Do we need Feller condition if volatility jumps? Consider the SDE:
\begin{equation}
dv_t = k(\theta - v_t) dt + \xi \sqrt{v_t} dW^{v}_{t}
\end{equation}
It describes a process $v_t$ which is a strictly positive if the drift is stronger enough, i.e. if drift parameters ($k$, the speed of mean-reverting, and $\theta$, mean-reverting level) and the Vol-of-Vol $\xi$ satisfy:
\begin{equation}
k \theta > \frac{1}{2} \xi^2
\end{equation}
which is known as Feller condition.
I know this condition can be generalized to multi-factor affine processes.
For example, if the volatility of the returns $\log S_t$ is made of several independent factors $v_{1,t},v_{2,t},...,v_{n,t}$, then the Feller condition applies to each factor separately (check here at page 705, for example). 
Moreover Duffie and Kan (1996) provide a multidimensional extension of the Feller condition.
But I still don't understand if we still need the (or a sort of) Feller condition in case of jump-diffusion. You may consider for example the simple case of a volatility factor with exponentially distributed jumps:
\begin{equation}
dv_t = k(\theta - v_t) dt + \xi \sqrt{v_t} dW^{v}_{t} + dJ^{v}_{t}
\end{equation}
where $J^{v}_{t}$ is a compound Poisson process, independent of the Wiener $W^{v}_{t}$. The Poisson arrival intensity is a constant $\lambda$ with mean $\gamma$.
I observe that in this case, the long term mean reverting level is jump-adjusted:
\begin{equation}
\theta \Longrightarrow \theta ^{*}=\theta + \frac{\lambda}{k} \gamma
\end{equation}
so I suspect if a sort of Feller condition applies it must depends on jumps.
Nevertheless, from a purely intuitive perspective, even if the barrier at $v_t = 0$ is absorbent, jump would pull back from 0 again.
Thanks for your time and attention.
 A: Are you looking for a condition to ensure that the origin is not attainable or one to ensure that process is nonexplosive? 
If the former, note that in your jump-diffusion, the size of the jumps must be nonnegative. Otherwise, it's possible that one negative jump leads the process to achieve some negative position, which makes the square root term undefined. Therefore, with the assumption of nonnegative jumps, the same Feller condition ensures that the process never achieves the origin in finite time. 
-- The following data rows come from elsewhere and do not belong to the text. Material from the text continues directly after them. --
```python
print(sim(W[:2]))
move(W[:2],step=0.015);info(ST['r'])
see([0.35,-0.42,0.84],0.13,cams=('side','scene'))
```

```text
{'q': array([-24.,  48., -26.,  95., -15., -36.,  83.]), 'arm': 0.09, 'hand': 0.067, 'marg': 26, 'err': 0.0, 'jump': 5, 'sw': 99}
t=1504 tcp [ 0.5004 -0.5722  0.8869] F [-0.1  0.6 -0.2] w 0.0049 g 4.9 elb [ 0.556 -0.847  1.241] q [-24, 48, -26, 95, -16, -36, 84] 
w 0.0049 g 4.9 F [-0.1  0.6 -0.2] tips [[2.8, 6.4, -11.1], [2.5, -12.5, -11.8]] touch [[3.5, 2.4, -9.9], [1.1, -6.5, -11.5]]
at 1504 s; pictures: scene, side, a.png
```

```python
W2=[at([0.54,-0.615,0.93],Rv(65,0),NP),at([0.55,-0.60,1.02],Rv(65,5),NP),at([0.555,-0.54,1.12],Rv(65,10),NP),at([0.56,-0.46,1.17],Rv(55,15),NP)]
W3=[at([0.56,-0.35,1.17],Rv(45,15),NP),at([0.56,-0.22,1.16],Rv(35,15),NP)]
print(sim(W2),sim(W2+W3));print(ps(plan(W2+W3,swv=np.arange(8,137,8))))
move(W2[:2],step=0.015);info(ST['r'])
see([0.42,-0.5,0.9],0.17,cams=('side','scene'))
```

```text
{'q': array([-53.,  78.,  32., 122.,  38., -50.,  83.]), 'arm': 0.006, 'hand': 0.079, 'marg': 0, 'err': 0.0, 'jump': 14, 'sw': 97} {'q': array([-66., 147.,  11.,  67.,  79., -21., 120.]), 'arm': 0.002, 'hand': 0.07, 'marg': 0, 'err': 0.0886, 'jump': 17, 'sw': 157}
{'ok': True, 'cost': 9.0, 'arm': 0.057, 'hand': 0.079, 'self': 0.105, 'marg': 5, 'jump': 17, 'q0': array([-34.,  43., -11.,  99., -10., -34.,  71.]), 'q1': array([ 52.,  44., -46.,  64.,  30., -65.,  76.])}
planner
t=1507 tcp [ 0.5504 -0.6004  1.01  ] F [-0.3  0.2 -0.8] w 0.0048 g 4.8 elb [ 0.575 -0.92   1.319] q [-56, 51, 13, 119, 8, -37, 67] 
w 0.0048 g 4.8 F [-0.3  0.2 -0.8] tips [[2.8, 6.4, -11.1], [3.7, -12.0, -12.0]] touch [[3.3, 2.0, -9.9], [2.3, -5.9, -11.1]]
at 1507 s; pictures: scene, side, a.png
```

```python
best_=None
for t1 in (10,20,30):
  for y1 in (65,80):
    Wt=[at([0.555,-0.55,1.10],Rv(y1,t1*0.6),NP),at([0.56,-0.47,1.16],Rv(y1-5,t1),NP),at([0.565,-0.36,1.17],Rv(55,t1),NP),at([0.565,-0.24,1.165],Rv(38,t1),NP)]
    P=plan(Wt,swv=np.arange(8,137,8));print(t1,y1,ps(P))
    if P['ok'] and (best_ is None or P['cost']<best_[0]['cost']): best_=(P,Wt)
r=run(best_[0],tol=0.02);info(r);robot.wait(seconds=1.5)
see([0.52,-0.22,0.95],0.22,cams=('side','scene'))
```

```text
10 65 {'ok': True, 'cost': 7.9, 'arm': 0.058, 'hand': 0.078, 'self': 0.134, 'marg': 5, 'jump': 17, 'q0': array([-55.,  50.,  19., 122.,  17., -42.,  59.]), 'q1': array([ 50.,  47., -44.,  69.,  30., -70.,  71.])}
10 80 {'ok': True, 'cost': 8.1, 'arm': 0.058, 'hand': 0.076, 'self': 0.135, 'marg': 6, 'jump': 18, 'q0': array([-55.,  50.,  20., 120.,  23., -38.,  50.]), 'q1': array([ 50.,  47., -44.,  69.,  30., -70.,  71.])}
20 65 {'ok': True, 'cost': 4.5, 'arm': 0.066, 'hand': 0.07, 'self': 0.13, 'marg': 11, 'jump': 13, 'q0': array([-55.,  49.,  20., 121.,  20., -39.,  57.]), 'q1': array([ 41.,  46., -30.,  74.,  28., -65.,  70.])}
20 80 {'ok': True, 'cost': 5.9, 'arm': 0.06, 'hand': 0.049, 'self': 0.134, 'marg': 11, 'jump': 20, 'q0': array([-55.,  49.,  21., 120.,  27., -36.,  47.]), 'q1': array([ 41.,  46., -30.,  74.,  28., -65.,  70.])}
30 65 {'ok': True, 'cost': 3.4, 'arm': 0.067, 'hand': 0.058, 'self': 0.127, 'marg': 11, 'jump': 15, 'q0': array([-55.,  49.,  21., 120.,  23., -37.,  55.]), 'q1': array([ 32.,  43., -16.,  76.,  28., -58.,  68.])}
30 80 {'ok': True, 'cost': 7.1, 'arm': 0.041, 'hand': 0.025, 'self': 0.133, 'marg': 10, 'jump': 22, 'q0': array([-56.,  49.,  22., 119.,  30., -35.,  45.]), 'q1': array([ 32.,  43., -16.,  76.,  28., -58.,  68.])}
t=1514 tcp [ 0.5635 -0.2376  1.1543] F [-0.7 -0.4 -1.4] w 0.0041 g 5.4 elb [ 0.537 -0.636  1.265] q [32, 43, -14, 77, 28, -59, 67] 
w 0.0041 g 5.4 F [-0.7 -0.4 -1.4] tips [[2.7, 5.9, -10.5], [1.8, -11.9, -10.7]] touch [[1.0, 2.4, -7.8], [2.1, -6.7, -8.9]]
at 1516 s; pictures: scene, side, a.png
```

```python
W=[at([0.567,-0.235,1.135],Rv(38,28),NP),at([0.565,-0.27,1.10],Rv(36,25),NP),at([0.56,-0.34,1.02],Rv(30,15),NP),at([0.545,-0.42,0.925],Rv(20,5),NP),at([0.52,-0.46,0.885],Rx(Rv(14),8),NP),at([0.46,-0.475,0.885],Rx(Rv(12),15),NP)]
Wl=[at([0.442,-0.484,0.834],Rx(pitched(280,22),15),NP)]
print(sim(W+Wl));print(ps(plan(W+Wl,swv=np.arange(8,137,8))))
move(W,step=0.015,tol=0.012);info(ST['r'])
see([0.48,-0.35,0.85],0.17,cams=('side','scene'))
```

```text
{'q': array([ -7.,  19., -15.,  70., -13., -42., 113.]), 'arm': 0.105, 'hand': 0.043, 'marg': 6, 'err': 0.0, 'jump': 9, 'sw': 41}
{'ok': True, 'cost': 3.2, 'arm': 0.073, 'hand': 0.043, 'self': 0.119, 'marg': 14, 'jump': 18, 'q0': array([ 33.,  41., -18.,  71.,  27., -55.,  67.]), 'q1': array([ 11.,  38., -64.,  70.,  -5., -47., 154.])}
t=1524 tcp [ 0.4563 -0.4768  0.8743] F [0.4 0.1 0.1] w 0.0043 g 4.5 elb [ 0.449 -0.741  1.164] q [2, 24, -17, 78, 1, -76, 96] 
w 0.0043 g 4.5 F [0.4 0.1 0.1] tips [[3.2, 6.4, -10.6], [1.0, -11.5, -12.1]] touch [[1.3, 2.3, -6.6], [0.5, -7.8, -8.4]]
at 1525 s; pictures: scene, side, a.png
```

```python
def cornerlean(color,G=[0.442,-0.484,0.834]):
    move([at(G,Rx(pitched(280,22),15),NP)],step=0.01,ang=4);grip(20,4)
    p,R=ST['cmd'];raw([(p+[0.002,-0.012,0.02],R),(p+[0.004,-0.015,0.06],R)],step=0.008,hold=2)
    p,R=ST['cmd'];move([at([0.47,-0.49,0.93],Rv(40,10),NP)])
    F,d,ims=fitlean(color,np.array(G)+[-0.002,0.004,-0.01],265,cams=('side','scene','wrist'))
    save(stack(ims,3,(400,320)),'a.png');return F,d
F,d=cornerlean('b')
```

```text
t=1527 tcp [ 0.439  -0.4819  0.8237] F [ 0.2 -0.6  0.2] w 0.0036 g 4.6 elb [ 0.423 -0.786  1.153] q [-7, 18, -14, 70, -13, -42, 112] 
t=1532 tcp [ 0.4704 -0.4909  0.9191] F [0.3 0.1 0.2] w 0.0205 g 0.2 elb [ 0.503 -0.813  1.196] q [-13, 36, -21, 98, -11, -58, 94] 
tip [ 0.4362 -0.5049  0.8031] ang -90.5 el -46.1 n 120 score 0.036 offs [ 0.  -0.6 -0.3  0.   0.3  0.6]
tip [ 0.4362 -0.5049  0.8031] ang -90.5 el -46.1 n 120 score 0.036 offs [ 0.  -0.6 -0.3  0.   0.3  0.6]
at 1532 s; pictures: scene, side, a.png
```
If the latter, note that the jumps cannot occur too frequently ($\lambda$ should be small enough) and that the jump size cannot be too large ($\gamma$ should be small). Otherwise, the process may blow up. More precisely, the mean-reversion must be "stronger" than the jumps for nonexplosiveness. If the intensity of the jumps is $\lambda_1 v_t + \lambda$, then the following condition
$$\kappa > \lambda_1\gamma$$
would make the process not only nonexplosive, but in fact ergodic.
Since the intensity is a constant in your setting, you don't need such a condition.